Skip to main content

Notice

Please note that most of the software linked on this forum is likely to be safe to use. If you are unsure, feel free to ask in the relevant topics, or send a private message to an administrator or moderator. To help curb the problems of false positives, or in the event that you do find actual malware, you can contribute through the article linked here.
Topic: Compression options for Flac Command Line (Read 3196 times) previous topic - next topic
0 Members and 1 Guest are viewing this topic.

Compression options for Flac Command Line

I try to compress my FLACs as much as possible since CPU time doesnt matter. Currently i have compression level 8 enabled and i use the extra options -e & -p. I'm not much of an expert when it comes to that but recently i discovered that there are two more options to compress even further, so if you someone could explain to me how they work that would be great! One is -m (mid-side) from what i understand it compresses the Stereo streams into a Mono stream and on replay decodes them again into a Stereo stream, but that seems to fishy to me so i'm probably not gonna use that. Is that really still lossless at this point or 'bit perfect'?
The other one i'm more curious about is 'rice partition order' (-r). What does it exactly do to increase compression. And if someone had some encoding results for different compression levels, i've only found one comparison and  from level 11 to 15 the file had the exact same amount of bytes, so the last few levels make no difference at all?
I know the difference is gonna be negligible but i'm running out on mobile storage and i've calculated that with my current library i'll still save a few GBs.

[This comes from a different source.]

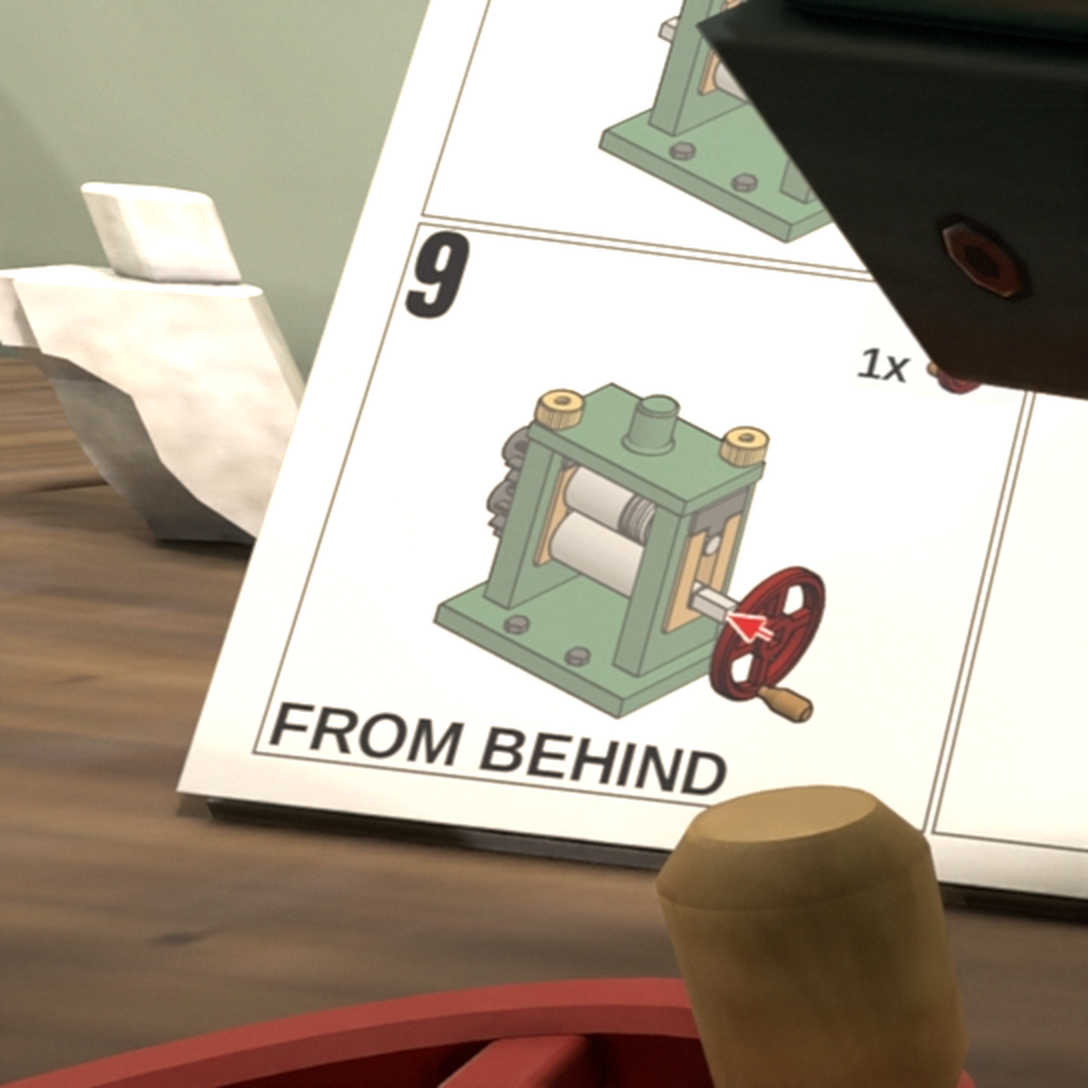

Re: Compression options for Flac Command Line

Reply #1
There is often correlation between the left and right channels, and this can help compression. This is still lossless.

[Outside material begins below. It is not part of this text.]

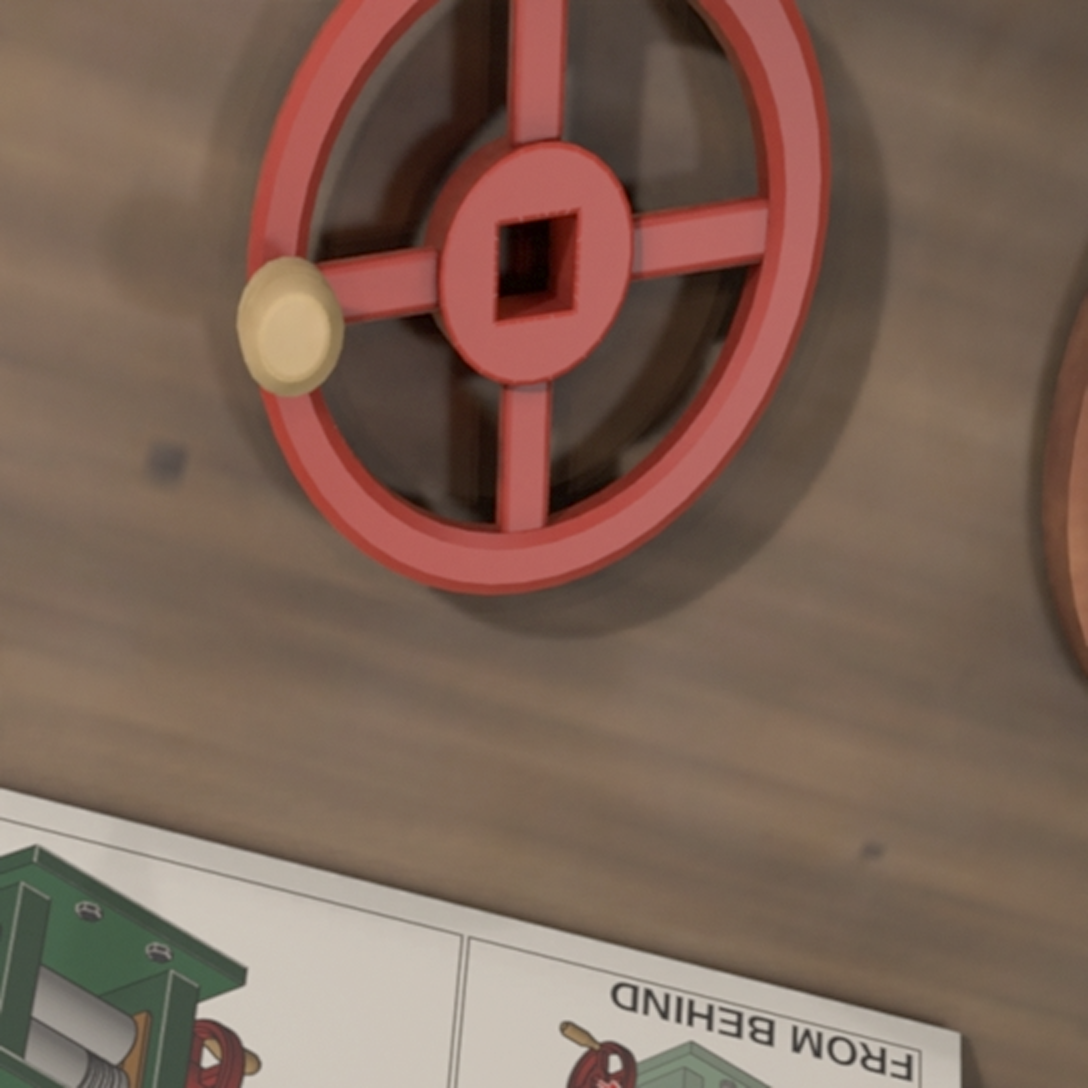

Re: Compression options for Flac Command Line

Reply #3
This is offtopic, but if you need some extra space and still want very high quality, you could try LossyWAV with FLAC.
If you reeeeeally need to squeeze without any quality loss, there are other codec options with higher compression ratio, although there is some drawbacks.

Thank you but i'm set on using FLAC, i just wanna squeeze as much out of it as possible. In the long run i'll end up buying a phone with higher microSD support. And i also still gotta compress my high quality album art.

Re: Compression options for Flac Command Line

Reply #4
Currently i have compression level 8 enabled [...]
One is -m (mid-side)
That's already included in level 8: https://xiph.org/flac/documentation_tools_flac.html#flac_options_level_8
from what i understand it compresses the Stereo streams into a Mono stream and on replay decodes them again into a Stereo stream
Not to mono, but to average (mid) and difference (side) of the left and right channel: https://xiph.org/flac/format.html#interchannel
The -m option actually encodes both ways (normal stereo and mid-side) and chooses the one that gives better results: https://xiph.org/flac/documentation_tools_flac.html#flac_options_mid_side
The other one i'm more curious about is 'rice partition order' (-r). What does it exactly do to increase compression.
Here's some info:
Residual coding: https://xiph.org/flac/format.html#residualcoding
-r option: https://xiph.org/flac/documentation_tools_flac.html#flac_options_rice_partition_order
i've only found one comparison and  from level 11 to 15
Not sure if you care but FYI, if I read this correctly, values above 8 will create files which are not the Subset: https://xiph.org/flac/format.html#subset
i've calculated that with my current library i'll still save a few GBs.
So what's your current size? A terabyte?

Re: Compression options for Flac Command Line

Reply #5
Ah so turns out all my FLACs are already mid-side. Thanks also for explaining what it actually is.


Here's some info:
Residual coding: https://xiph.org/flac/format.html#residualcoding
-r option: https://xiph.org/flac/documentation_tools_flac.html#flac_options_rice_partition_order
i've only found one comparison and  from level 11 to 15
Not sure if you care but FYI, if I read this correctly, values above 8 will create files which are not the Subset: https://xiph.org/flac/format.html#subset

I'm gonna be honest, i've looked at all these links, read through the pages but i dont understand a thing  :o
What does it mean to "create files which are not the subset", or rather what differences does it make for the file, i cant skip through a song?

EDIT: Ah ja i'm curently approaching 500GB with my Library but i added like 200 over the last few months only. It's not so much about saving space now but in the long run.

Re: Compression options for Flac Command Line

Reply #6
I'm gonna be honest, i've looked at all these links, read through the pages but i dont understand a thing  :o
FLAC can split each block into partitions and choose a different Rice parameter for each partition. Sometimes, using a different Rice parameter in each partition will improve compression. Other times, the ideal Rice parameter is the same for each partition so there's no reason to split the block. The -r option controls how FLAC splits blocks into partitions.

What does it mean to "create files which are not the subset", or rather what differences does it make for the file, i cant skip through a song?
It means they might not play correctly on all FLAC players.